Prints, Pigments and Pages – Collaboration with Nature

This is Carl’s book made in the class this last week. There were very few leaves for the contact printing part of the workshop but we made do.

Starting the week with contact prints with leaves and gatherings from the blacksmith’s shop.

We moved through the week with making watercolors with local soils. Marbling papers with those same pigments, using walnuts gathered last fall from around the book arts studio and making small gelatin plates to record bits of the surrounding plant life.

The goal was to finish a book of samples that could be added to later.

Here is Cindy’s work table where good things happened.

Cathy’s finished samples book and her title page pocket.

Ellyn’s clever title page of Brasstown’s colors.

Kathy’s pages and finished cover.
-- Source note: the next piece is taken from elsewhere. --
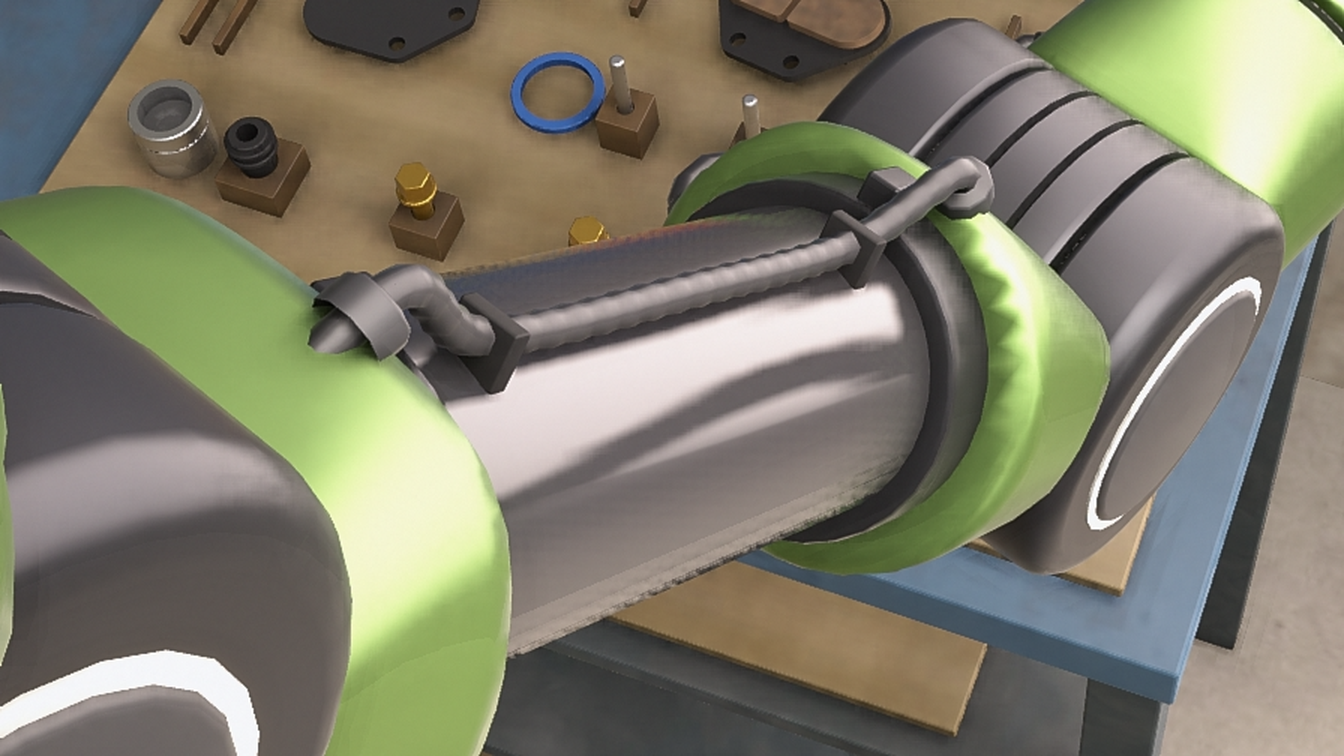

Starting with her shifu lesson.

Amber’s folios being prepared and one of her finished pockets inside her book.

Marie’s pages.

Denise’s finished book.

And Carl’s pages. For some of the pages he hunted down old 45 rpm records to insert into the book. The sample was on one side and his recipe of how it was done on the other “label” side.

He had a beautiful opening page of the local pigment watercolors and the duck feather paint brush made in class.

I have been teaching at the John C Campbell Folk School since 1988….so this makes thirty years! I was thinking of stopping and hanging up my ideas but this class was so wonderful, generous and thoughtful about the processes that I think I will continue for a bit longer.

Thank you so much to the school and especially to the students. A lovely week that will take at least that long to put all the equipment and materials away in the studio.

Til then.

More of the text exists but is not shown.